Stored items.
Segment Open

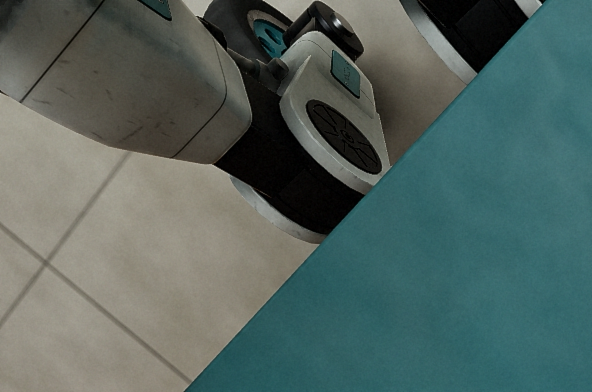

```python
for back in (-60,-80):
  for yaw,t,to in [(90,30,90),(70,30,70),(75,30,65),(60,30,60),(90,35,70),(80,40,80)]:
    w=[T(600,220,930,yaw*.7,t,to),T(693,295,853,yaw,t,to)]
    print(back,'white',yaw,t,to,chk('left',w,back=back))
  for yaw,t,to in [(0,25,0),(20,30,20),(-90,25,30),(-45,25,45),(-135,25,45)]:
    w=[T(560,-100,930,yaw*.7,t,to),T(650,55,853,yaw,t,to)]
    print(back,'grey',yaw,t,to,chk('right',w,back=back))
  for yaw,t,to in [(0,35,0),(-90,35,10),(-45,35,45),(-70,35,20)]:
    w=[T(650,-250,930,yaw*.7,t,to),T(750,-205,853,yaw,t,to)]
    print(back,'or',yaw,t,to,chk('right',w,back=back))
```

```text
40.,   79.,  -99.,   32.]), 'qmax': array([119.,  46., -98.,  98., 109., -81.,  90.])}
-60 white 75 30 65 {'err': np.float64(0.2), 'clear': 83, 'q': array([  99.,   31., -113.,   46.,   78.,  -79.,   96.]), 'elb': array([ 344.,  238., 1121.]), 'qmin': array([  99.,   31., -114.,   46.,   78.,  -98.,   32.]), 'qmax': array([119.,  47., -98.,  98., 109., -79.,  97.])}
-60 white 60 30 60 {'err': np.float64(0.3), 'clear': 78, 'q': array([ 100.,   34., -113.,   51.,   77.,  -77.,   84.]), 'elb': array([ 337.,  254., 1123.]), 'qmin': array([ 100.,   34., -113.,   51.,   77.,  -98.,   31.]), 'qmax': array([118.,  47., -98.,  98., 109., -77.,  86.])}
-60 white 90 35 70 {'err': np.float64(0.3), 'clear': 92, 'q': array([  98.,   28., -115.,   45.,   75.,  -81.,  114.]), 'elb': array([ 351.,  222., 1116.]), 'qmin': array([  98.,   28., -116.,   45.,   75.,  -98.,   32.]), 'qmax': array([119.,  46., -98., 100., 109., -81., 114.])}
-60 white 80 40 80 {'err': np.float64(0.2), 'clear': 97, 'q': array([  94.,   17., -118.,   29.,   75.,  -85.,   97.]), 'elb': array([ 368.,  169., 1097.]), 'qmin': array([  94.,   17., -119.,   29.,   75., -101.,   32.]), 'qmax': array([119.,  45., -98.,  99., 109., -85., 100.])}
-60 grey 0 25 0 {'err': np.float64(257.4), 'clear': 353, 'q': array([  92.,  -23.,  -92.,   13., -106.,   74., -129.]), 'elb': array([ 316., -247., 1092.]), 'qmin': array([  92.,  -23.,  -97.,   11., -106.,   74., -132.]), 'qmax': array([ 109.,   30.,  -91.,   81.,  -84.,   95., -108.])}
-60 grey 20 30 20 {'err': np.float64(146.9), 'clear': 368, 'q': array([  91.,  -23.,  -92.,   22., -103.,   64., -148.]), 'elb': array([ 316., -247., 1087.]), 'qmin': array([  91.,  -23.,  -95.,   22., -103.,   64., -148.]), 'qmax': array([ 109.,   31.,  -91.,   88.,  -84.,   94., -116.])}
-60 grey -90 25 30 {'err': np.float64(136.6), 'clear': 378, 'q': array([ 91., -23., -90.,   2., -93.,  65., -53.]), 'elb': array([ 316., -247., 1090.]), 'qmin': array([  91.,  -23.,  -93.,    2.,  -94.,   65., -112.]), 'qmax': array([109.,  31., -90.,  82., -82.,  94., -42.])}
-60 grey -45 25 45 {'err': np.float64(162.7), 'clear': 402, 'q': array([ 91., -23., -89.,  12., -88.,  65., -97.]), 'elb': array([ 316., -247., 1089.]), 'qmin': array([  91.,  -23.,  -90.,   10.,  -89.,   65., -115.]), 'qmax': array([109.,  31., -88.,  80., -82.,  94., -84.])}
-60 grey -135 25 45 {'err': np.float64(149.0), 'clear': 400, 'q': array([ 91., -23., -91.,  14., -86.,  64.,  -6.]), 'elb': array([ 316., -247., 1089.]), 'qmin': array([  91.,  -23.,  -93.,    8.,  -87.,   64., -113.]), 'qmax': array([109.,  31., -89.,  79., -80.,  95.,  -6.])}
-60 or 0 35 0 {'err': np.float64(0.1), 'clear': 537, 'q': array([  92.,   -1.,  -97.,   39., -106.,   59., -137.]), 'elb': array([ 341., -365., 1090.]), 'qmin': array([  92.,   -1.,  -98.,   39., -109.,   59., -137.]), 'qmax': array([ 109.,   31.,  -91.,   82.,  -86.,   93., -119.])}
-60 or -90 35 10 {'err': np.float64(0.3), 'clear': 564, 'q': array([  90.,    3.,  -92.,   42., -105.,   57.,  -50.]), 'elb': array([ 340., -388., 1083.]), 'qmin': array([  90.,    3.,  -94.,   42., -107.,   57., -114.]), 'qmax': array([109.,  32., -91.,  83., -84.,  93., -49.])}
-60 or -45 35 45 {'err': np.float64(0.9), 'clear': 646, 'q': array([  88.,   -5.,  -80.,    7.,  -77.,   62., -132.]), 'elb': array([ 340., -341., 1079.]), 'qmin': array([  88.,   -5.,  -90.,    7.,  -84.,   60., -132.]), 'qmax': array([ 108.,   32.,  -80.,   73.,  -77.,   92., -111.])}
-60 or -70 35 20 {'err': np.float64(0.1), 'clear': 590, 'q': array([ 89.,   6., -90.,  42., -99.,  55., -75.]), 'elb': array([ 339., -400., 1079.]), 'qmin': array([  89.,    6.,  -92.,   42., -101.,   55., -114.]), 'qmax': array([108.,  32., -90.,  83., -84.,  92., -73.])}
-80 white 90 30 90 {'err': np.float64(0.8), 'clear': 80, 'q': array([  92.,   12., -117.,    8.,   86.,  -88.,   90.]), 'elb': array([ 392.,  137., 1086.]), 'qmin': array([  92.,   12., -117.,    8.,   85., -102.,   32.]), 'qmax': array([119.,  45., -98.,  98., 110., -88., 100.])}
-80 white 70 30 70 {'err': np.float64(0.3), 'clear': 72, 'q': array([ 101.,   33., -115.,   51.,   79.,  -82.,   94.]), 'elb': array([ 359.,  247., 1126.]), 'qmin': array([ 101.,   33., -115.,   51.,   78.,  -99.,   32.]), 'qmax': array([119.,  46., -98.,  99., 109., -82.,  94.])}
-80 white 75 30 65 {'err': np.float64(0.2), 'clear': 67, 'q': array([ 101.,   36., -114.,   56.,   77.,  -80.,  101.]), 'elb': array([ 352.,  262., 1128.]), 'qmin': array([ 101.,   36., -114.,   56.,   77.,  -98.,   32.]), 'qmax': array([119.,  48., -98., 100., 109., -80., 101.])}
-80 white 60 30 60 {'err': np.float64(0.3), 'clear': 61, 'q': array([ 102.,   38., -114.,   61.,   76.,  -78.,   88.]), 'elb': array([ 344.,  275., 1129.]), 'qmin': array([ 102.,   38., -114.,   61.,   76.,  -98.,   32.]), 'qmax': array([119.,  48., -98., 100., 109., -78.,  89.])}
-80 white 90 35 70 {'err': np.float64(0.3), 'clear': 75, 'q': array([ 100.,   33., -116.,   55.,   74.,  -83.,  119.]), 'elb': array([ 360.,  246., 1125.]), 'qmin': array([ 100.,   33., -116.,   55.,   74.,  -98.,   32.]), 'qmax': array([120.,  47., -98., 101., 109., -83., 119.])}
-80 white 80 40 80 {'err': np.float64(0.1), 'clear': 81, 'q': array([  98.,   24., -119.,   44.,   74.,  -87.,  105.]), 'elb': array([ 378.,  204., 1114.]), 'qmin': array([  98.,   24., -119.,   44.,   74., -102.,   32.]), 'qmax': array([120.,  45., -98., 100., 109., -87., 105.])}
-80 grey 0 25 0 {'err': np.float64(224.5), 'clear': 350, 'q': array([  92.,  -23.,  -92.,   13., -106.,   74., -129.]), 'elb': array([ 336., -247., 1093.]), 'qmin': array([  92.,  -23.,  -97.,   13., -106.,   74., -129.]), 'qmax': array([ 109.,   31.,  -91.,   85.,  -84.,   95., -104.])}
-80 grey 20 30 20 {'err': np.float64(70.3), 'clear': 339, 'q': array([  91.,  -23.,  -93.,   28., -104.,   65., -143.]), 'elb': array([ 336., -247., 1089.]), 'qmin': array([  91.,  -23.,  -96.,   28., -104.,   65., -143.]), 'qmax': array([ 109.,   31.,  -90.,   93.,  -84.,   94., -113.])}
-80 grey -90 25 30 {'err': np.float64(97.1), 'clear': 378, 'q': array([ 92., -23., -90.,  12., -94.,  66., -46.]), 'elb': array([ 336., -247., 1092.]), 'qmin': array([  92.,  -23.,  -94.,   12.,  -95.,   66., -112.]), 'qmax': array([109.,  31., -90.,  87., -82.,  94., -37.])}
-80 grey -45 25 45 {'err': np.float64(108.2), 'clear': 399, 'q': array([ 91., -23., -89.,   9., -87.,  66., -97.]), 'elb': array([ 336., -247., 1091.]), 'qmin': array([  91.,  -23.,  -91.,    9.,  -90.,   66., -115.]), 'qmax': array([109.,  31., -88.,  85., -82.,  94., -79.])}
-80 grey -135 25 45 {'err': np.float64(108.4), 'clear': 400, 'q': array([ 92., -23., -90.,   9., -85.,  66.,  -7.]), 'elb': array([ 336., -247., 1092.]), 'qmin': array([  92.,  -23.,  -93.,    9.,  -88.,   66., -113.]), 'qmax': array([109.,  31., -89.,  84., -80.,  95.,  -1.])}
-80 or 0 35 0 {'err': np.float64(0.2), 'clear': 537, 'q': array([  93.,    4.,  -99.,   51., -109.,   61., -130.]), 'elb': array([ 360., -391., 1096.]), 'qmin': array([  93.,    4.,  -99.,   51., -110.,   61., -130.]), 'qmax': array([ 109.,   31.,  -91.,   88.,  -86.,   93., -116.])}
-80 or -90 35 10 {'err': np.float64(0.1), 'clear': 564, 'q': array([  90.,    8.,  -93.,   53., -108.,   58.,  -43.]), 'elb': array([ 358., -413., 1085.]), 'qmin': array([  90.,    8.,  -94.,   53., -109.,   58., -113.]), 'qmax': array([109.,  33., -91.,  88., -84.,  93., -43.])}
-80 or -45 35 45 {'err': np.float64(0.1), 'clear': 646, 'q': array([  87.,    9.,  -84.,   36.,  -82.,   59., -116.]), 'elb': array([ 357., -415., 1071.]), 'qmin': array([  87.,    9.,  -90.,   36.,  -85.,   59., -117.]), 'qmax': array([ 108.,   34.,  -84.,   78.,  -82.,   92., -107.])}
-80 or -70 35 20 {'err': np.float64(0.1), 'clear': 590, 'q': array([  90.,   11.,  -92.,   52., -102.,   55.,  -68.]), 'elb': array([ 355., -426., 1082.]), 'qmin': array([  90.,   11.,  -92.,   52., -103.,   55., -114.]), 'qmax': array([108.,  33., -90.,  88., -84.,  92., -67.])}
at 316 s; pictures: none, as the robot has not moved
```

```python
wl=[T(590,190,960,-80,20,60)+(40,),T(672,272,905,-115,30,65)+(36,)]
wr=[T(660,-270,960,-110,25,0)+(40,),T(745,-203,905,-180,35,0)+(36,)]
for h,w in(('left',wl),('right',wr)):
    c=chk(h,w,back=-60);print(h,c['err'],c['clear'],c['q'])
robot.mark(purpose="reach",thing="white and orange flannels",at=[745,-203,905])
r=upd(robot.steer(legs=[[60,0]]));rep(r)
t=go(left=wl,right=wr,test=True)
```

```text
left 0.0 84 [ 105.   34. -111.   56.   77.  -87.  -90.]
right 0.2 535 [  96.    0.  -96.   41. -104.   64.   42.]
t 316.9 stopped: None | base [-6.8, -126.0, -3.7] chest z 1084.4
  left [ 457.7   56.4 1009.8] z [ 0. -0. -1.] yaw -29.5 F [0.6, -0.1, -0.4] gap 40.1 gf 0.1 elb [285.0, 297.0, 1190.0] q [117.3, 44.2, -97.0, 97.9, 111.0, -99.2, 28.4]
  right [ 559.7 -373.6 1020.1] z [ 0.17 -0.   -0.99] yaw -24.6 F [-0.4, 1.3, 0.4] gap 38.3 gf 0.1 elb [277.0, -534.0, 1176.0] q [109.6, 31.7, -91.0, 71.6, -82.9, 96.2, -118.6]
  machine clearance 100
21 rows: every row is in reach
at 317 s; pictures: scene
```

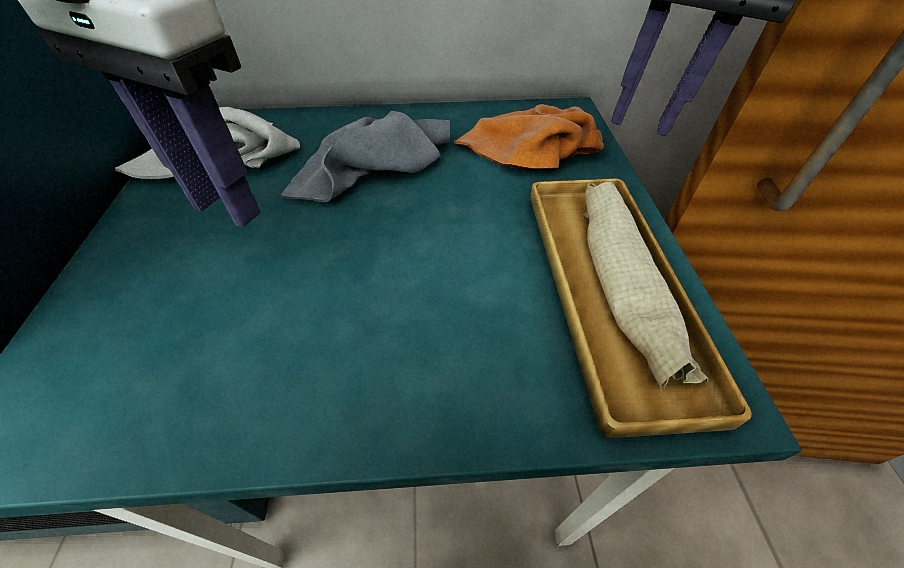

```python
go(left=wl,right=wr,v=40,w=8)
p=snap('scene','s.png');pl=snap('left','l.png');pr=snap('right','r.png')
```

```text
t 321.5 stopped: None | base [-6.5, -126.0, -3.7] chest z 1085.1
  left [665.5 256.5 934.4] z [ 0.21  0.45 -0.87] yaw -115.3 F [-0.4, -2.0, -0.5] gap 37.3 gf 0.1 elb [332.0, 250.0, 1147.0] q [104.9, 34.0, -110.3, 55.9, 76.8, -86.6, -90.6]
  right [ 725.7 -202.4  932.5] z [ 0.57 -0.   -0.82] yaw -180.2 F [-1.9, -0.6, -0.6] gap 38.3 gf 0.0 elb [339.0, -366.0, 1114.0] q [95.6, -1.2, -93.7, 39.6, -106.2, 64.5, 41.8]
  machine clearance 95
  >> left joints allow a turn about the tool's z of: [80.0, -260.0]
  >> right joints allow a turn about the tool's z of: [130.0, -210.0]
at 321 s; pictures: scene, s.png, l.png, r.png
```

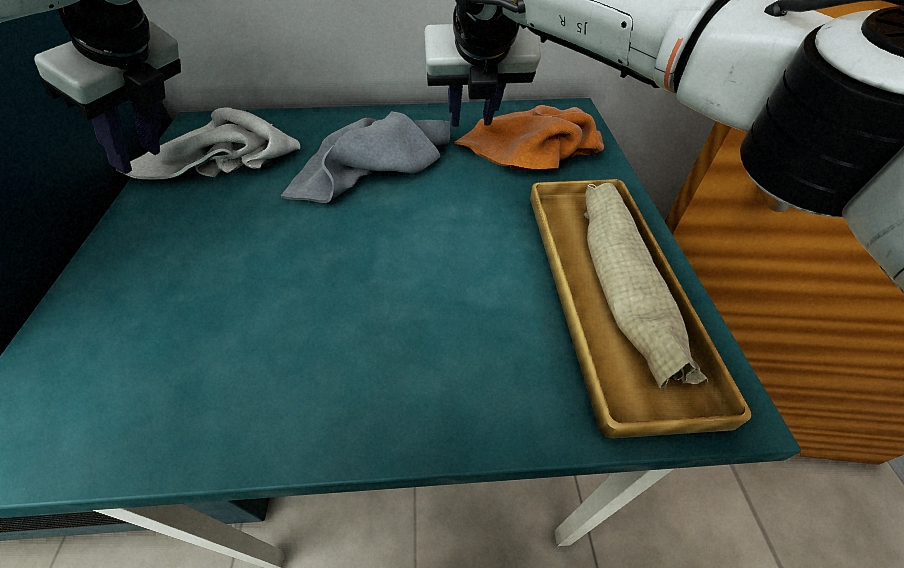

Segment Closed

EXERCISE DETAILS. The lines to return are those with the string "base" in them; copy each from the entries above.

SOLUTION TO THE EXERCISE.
t 316.9 stopped: None | base [-6.8, -126.0, -3.7] chest z 1084.4
t 321.5 stopped: None | base [-6.5, -126.0, -3.7] chest z 1085.1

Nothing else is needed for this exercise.